Thankfully, this all happens far less often for me in recent years than it did for many years before. There is no question that this is because I’ve put in 8 years of work through counseling (more on that below) and continue to use the tools I gained there. Personally, I’ve chosen not to take medications, as I wanted to focus instead on understanding my processes and triggers and learning how to work through them. But I know many people for whom medications have made all the difference, and choosing to forgo them wasn’t a decision I made lightly. The choice to medicate, and which one(s) to use, is highly individualized and can be a long process.

Some things that have helped me:

  • COUNSELING! Sooo much counseling. Talking to a professional proved to be absolutely essential for me, even on days when I thought I wasn’t up for it; even on days when I thought I had nothing to say. With time, building that trust and opening up in those sessions helped me to offload tension, gain perspective, communicate better, and listen to myself.

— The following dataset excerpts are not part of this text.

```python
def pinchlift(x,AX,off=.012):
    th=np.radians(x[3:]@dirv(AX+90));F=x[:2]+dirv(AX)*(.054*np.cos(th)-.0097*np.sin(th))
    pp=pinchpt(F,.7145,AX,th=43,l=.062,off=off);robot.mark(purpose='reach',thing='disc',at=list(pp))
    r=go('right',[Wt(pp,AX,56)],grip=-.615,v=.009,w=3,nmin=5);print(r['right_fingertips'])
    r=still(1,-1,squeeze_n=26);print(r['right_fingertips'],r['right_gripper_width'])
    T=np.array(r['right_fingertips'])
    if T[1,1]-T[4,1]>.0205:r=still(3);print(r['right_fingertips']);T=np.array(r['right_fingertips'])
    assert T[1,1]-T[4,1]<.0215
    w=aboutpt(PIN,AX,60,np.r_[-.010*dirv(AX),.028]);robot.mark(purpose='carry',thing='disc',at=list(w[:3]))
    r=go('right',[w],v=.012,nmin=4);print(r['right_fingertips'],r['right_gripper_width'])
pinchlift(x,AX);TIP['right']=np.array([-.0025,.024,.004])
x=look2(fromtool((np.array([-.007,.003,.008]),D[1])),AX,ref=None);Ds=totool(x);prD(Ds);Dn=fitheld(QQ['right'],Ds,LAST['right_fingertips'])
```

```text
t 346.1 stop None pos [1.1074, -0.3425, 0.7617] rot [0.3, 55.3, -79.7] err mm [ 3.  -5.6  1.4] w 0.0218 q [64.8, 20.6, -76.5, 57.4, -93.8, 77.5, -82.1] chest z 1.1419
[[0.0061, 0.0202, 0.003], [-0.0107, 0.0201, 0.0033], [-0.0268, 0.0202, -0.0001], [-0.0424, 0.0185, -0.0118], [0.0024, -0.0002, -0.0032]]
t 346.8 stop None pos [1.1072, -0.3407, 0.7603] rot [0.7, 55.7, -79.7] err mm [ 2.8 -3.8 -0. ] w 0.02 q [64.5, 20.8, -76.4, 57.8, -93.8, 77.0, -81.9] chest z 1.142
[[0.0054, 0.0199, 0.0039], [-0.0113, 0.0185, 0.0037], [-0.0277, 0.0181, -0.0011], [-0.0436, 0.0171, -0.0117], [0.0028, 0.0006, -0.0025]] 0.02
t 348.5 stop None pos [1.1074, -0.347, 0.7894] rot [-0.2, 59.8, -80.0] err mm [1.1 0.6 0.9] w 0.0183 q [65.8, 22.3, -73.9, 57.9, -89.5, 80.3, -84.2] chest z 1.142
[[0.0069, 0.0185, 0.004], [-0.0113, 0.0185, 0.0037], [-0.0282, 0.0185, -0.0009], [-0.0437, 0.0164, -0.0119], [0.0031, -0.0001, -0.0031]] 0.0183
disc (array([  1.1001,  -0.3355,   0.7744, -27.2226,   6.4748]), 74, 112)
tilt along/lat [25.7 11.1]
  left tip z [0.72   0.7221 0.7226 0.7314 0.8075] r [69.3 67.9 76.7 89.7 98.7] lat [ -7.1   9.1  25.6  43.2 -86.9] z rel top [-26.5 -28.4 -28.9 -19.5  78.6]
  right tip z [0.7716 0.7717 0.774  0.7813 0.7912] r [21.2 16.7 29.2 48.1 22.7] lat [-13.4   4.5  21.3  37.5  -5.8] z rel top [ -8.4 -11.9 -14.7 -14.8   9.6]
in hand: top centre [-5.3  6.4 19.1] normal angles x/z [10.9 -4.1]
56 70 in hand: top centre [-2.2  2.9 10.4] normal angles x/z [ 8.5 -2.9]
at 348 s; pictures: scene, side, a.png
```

Just knowing I had that outlet available — that my next appointment was coming up soon, that I could ask that question or share that progress — came to be such a comfort.
  • Learning that self-care is time well invested. It may be some of the best time invested, the most important. “Mental health days” can be hard to give ourselves permission to take — we worry they’ll be a sign of weakness or laziness or will invite suspicion: Is she really sick? But if our mental and emotional health aren’t cared for, our physical health, our work quality, and our relationships all suffer.
  • As I’ve written about before, gratitude has played a huge role in my wellbeing and is something I continue to put into practice. I love Gretchen Rubin’s Happiness Project one-sentence journal for its simple focus on daily small moments of joy. It has helped me find light during darker days and to remember that things always get better. It’s the only journal I’ve stuck with consistently for any significant length of time. I recently completed a full 5-year journal and started my next one!

Some things you can do to help:

  • Be willing to talk about it. And be willing to listen. Make sure your loved ones know that you’re available for these conversations.
  • Understand that trying to “fix” the situation may not be the best approach. Even when meant as reassurance, saying, “Why don’t you just do this?”or minimizing the person’s concerns as “no big deal” can feel dismissive. Just letting them get some words out (much like in a counseling session) can be so helpful. Maybe ask if they’d like advice, or ask how you can be helpful. And just make sure they know they are heard and valued.
  • Equally important is a willingness to respect their space and their process. For me, anxiety and depression sometimes mean I’m not up for talking or being social or that I have trouble following through on plans, despite my best intentions. It’s nothing personal (even though I worry obsessively that others will see it that way). With a little time, I’ll work through it, and all will be well.

Of course, the perspective I share here is just mine, and others’ will differ in many ways. We each walk a unique journey. But I hope we can work on developing a shared understanding that we need each other, can learn from each other, and can all grow from being willing to talk about the things we too often keep hidden.